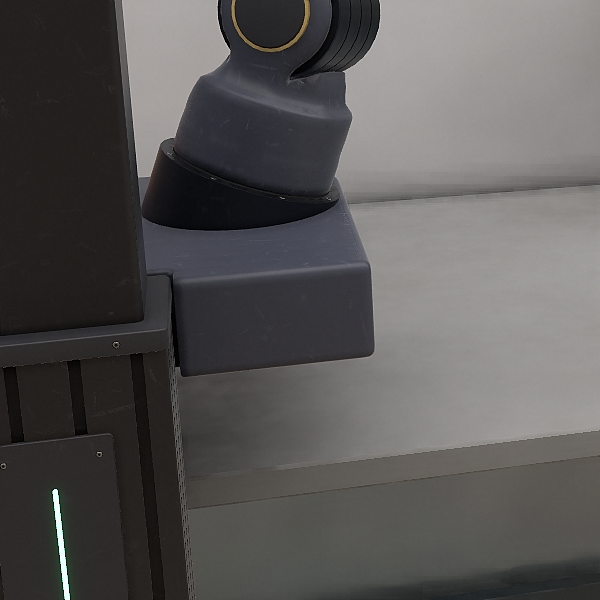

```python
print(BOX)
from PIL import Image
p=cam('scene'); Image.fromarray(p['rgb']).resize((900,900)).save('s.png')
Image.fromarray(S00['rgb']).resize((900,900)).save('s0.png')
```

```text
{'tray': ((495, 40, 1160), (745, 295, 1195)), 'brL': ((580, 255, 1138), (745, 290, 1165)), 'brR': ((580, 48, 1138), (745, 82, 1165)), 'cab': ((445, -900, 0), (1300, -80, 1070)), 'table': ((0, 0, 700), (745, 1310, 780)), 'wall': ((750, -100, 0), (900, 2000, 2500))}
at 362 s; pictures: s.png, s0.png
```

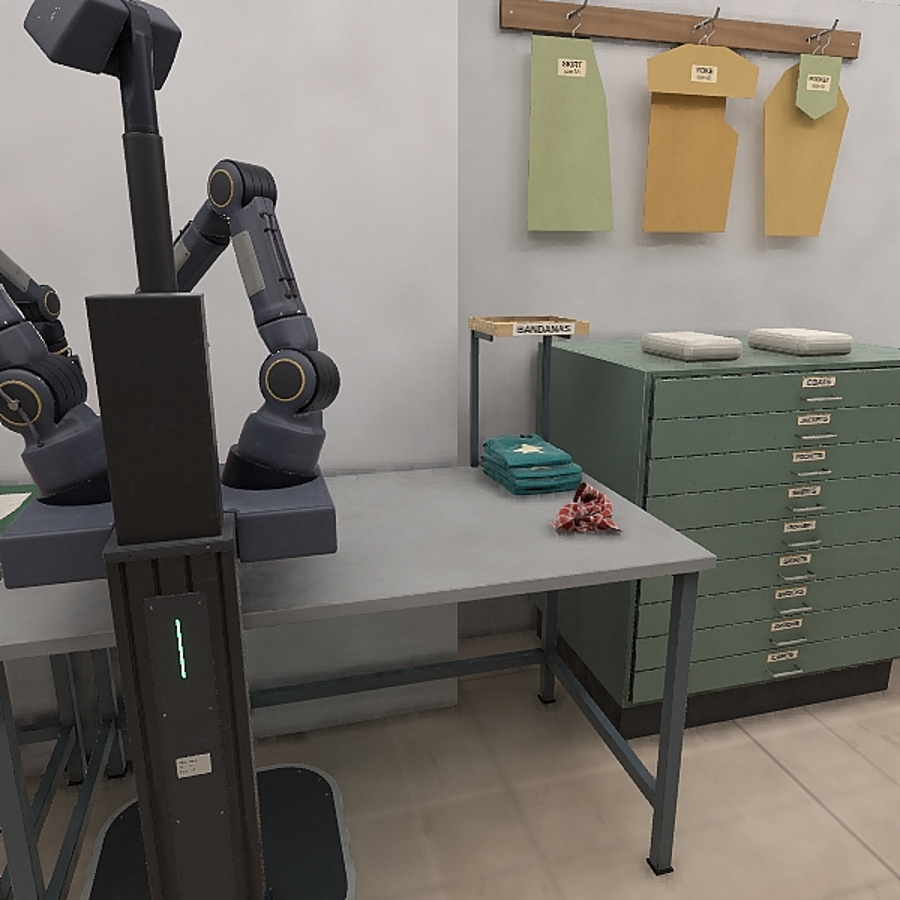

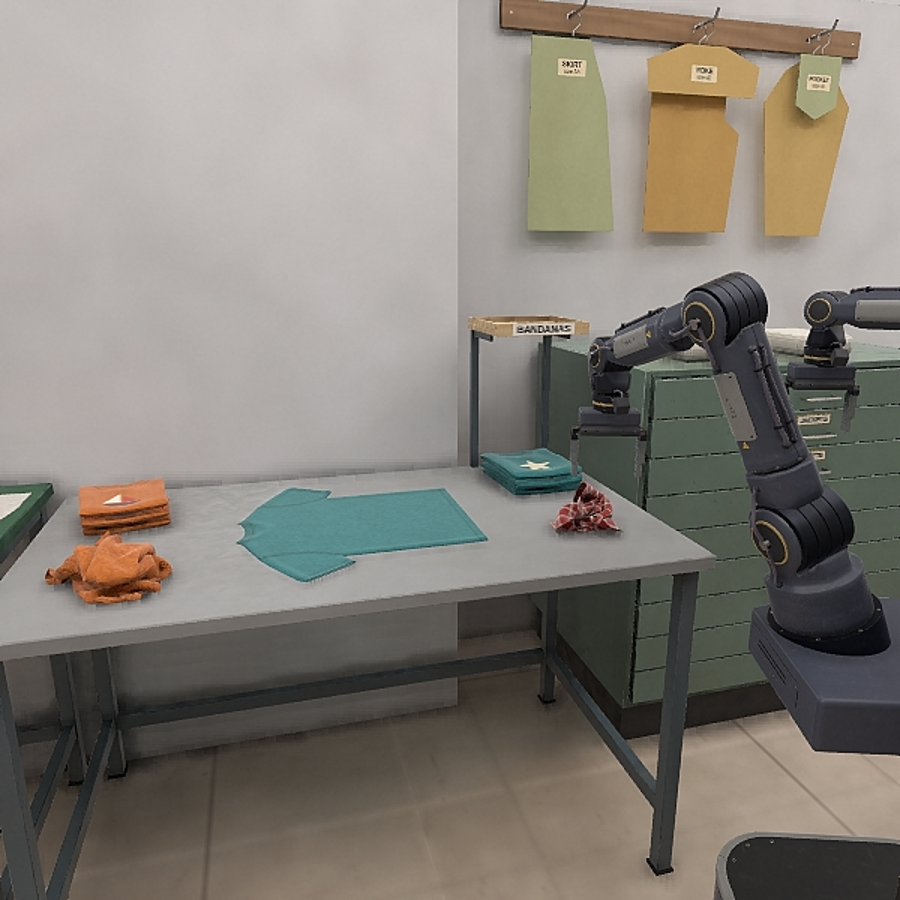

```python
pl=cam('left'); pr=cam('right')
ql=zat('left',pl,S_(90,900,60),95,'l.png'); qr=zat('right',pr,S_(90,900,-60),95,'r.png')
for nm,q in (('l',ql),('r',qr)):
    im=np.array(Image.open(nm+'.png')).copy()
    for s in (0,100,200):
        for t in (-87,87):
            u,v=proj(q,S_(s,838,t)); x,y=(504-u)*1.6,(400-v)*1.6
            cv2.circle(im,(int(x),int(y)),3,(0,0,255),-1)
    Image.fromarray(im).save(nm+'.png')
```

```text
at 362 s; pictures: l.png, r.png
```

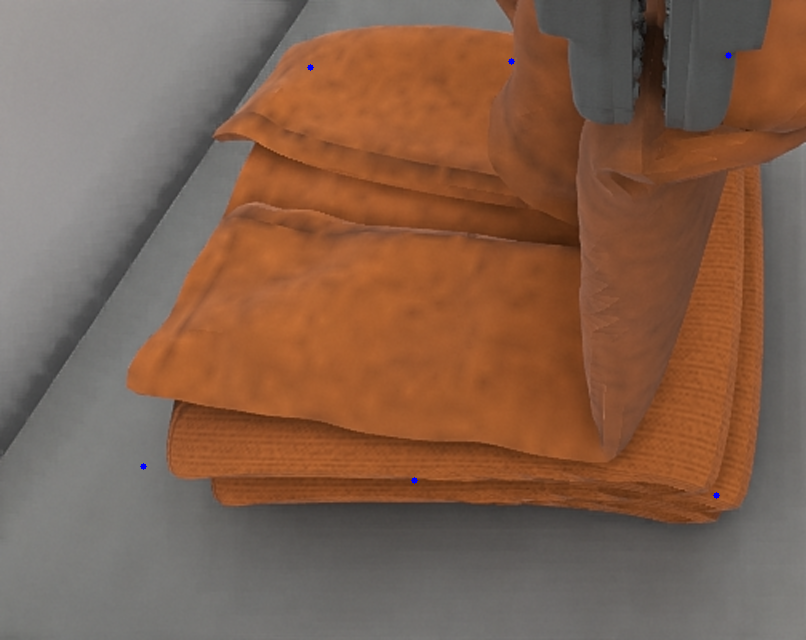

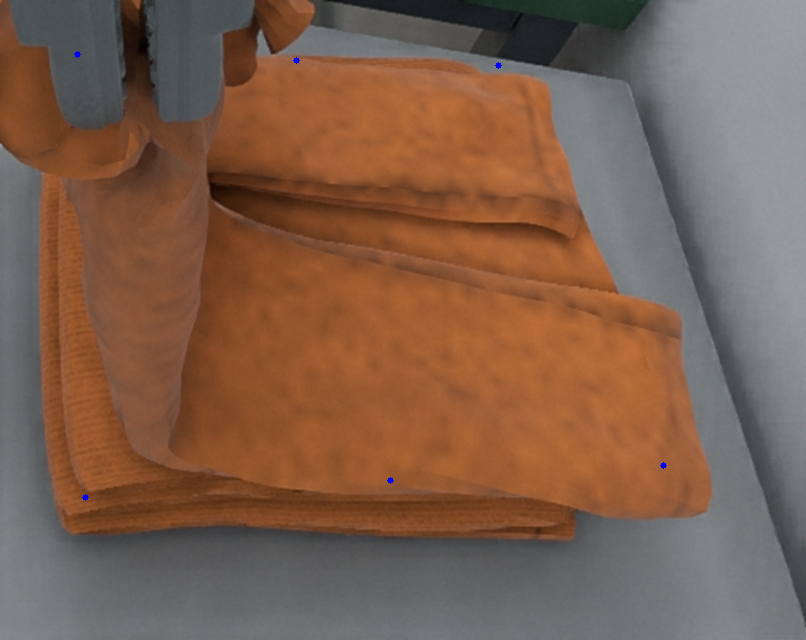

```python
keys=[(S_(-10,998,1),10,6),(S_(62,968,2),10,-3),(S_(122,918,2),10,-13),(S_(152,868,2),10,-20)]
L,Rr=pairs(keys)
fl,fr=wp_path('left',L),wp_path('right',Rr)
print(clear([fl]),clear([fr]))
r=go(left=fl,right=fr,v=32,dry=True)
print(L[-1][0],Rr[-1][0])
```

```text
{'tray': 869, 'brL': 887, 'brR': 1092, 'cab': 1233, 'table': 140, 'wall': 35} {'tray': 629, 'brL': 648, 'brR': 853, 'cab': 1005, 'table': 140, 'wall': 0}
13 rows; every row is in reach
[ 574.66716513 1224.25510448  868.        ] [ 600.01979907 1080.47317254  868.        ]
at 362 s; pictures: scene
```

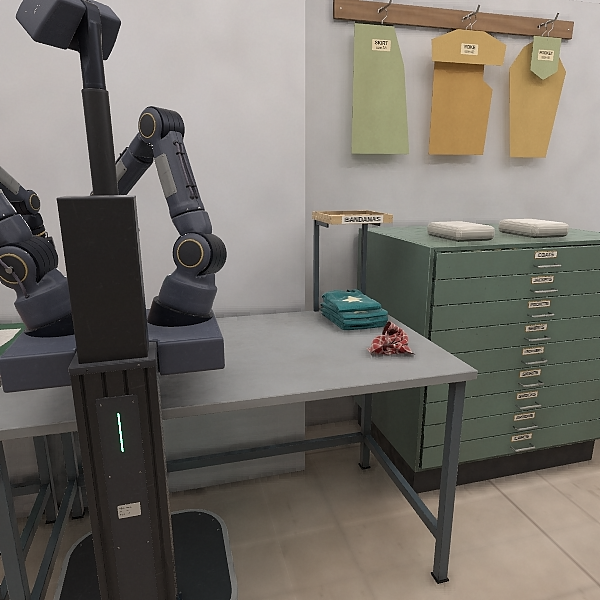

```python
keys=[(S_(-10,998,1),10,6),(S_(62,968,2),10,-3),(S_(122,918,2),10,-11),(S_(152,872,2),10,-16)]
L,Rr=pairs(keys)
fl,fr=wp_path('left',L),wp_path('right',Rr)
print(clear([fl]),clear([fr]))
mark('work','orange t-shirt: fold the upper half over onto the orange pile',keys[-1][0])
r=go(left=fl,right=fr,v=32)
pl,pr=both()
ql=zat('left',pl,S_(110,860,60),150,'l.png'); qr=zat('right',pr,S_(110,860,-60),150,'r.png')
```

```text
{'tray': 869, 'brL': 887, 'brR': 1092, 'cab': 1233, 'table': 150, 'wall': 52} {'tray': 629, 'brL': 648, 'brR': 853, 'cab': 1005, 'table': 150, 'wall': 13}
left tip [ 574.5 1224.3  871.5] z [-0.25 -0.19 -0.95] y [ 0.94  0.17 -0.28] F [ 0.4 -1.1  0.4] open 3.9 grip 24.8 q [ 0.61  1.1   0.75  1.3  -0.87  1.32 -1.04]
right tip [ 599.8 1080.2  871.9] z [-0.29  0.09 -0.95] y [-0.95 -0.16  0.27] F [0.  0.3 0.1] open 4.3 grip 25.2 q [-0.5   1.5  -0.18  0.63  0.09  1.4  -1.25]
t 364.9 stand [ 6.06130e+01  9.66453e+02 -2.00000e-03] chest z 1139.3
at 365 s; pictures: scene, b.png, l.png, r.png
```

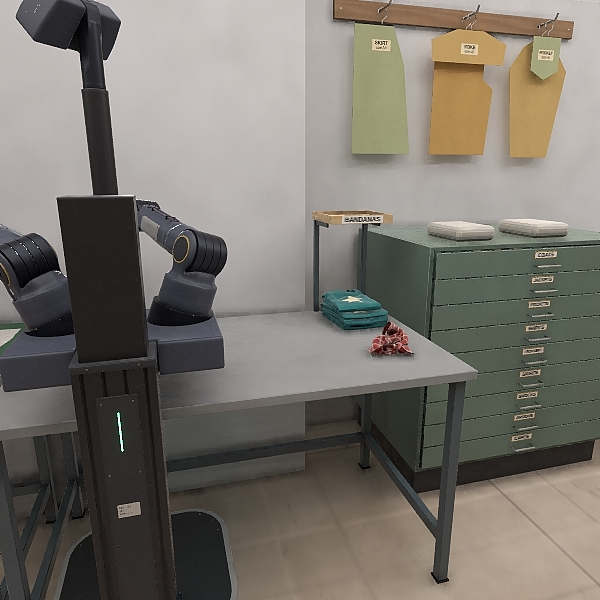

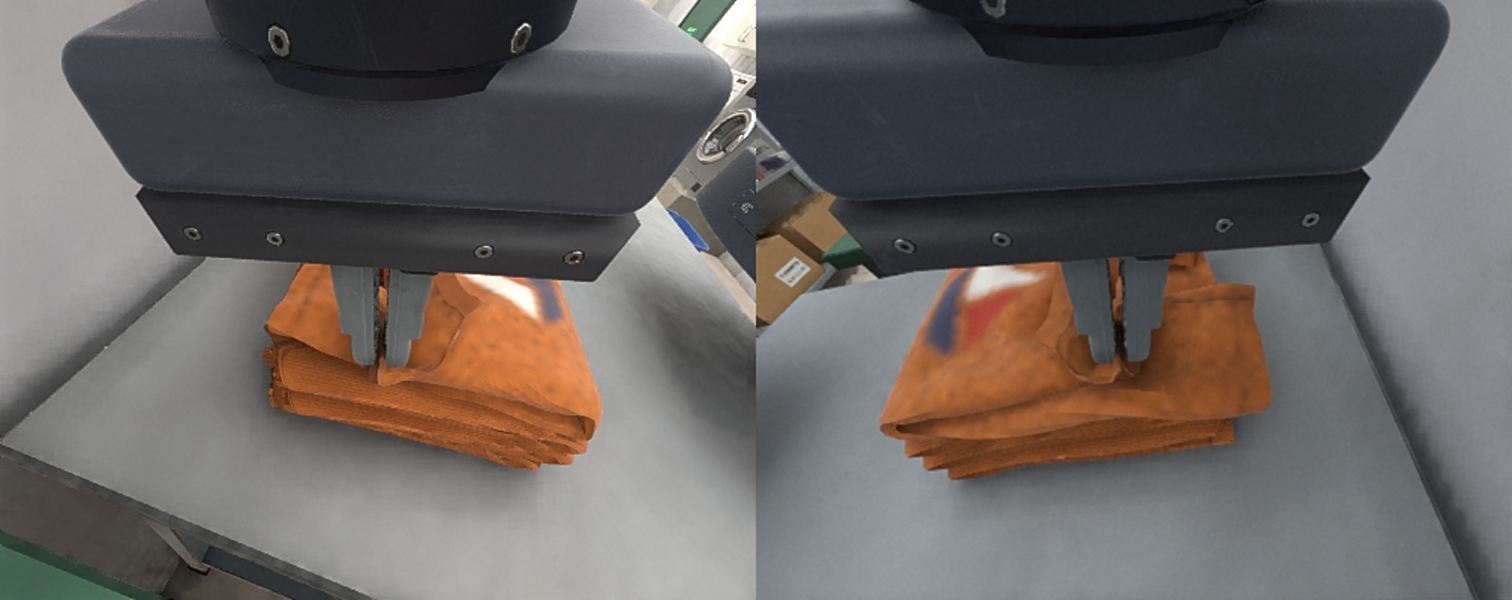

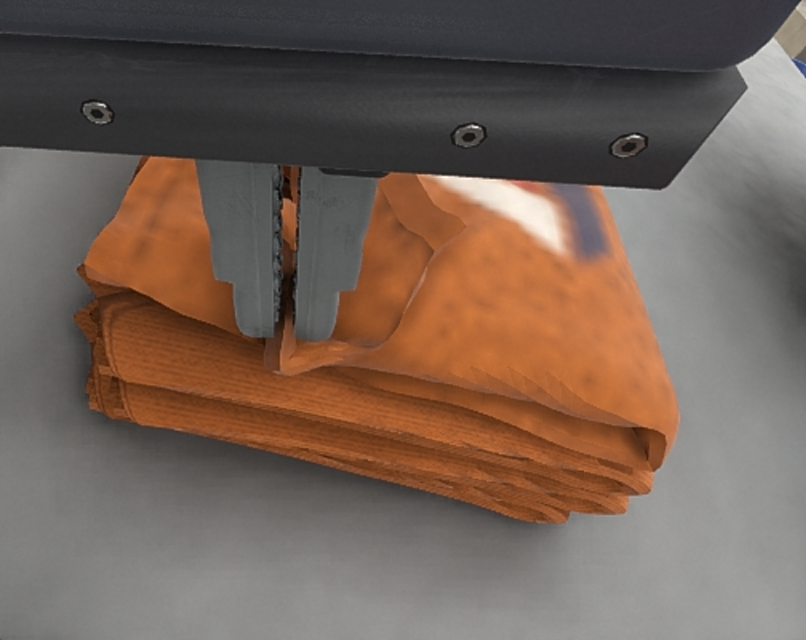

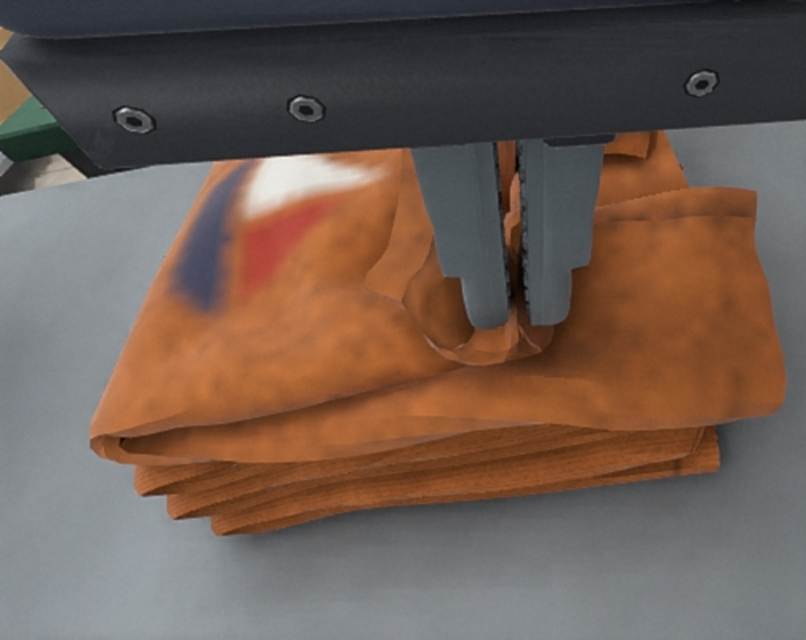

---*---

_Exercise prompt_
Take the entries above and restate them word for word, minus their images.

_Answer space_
```python
print(BOX)
from PIL import Image
p=cam('scene'); Image.fromarray(p['rgb']).resize((900,900)).save('s.png')
Image.fromarray(S00['rgb']).resize((900,900)).save('s0.png')
```

```text
{'tray': ((495, 40, 1160), (745, 295, 1195)), 'brL': ((580, 255, 1138), (745, 290, 1165)), 'brR': ((580, 48, 1138), (745, 82, 1165)), 'cab': ((445, -900, 0), (1300, -80, 1070)), 'table': ((0, 0, 700), (745, 1310, 780)), 'wall': ((750, -100, 0), (900, 2000, 2500))}
at 362 s; pictures: s.png, s0.png
```



```python
pl=cam('left'); pr=cam('right')
ql=zat('left',pl,S_(90,900,60),95,'l.png'); qr=zat('right',pr,S_(90,900,-60),95,'r.png')
for nm,q in (('l',ql),('r',qr)):
    im=np.array(Image.open(nm+'.png')).copy()
    for s in (0,100,200):
        for t in (-87,87):
            u,v=proj(q,S_(s,838,t)); x,y=(504-u)*1.6,(400-v)*1.6
            cv2.circle(im,(int(x),int(y)),3,(0,0,255),-1)
    Image.fromarray(im).save(nm+'.png')
```

```text
at 362 s; pictures: l.png, r.png
```



```python
keys=[(S_(-10,998,1),10,6),(S_(62,968,2),10,-3),(S_(122,918,2),10,-13),(S_(152,868,2),10,-20)]
L,Rr=pairs(keys)
fl,fr=wp_path('left',L),wp_path('right',Rr)
print(clear([fl]),clear([fr]))
r=go(left=fl,right=fr,v=32,dry=True)
print(L[-1][0],Rr[-1][0])
```

```text
{'tray': 869, 'brL': 887, 'brR': 1092, 'cab': 1233, 'table': 140, 'wall': 35} {'tray': 629, 'brL': 648, 'brR': 853, 'cab': 1005, 'table': 140, 'wall': 0}
13 rows; every row is in reach
[ 574.66716513 1224.25510448  868.        ] [ 600.01979907 1080.47317254  868.        ]
at 362 s; pictures: scene
```


```python
keys=[(S_(-10,998,1),10,6),(S_(62,968,2),10,-3),(S_(122,918,2),10,-11),(S_(152,872,2),10,-16)]
L,Rr=pairs(keys)
fl,fr=wp_path('left',L),wp_path('right',Rr)
print(clear([fl]),clear([fr]))
mark('work','orange t-shirt: fold the upper half over onto the orange pile',keys[-1][0])
r=go(left=fl,right=fr,v=32)
pl,pr=both()
ql=zat('left',pl,S_(110,860,60),150,'l.png'); qr=zat('right',pr,S_(110,860,-60),150,'r.png')
```

```text
{'tray': 869, 'brL': 887, 'brR': 1092, 'cab': 1233, 'table': 150, 'wall': 52} {'tray': 629, 'brL': 648, 'brR': 853, 'cab': 1005, 'table': 150, 'wall': 13}
left tip [ 574.5 1224.3  871.5] z [-0.25 -0.19 -0.95] y [ 0.94  0.17 -0.28] F [ 0.4 -1.1  0.4] open 3.9 grip 24.8 q [ 0.61  1.1   0.75  1.3  -0.87  1.32 -1.04]
right tip [ 599.8 1080.2  871.9] z [-0.29  0.09 -0.95] y [-0.95 -0.16  0.27] F [0.  0.3 0.1] open 4.3 grip 25.2 q [-0.5   1.5  -0.18  0.63  0.09  1.4  -1.25]
t 364.9 stand [ 6.06130e+01  9.66453e+02 -2.00000e-03] chest z 1139.3
at 365 s; pictures: scene, b.png, l.png, r.png
```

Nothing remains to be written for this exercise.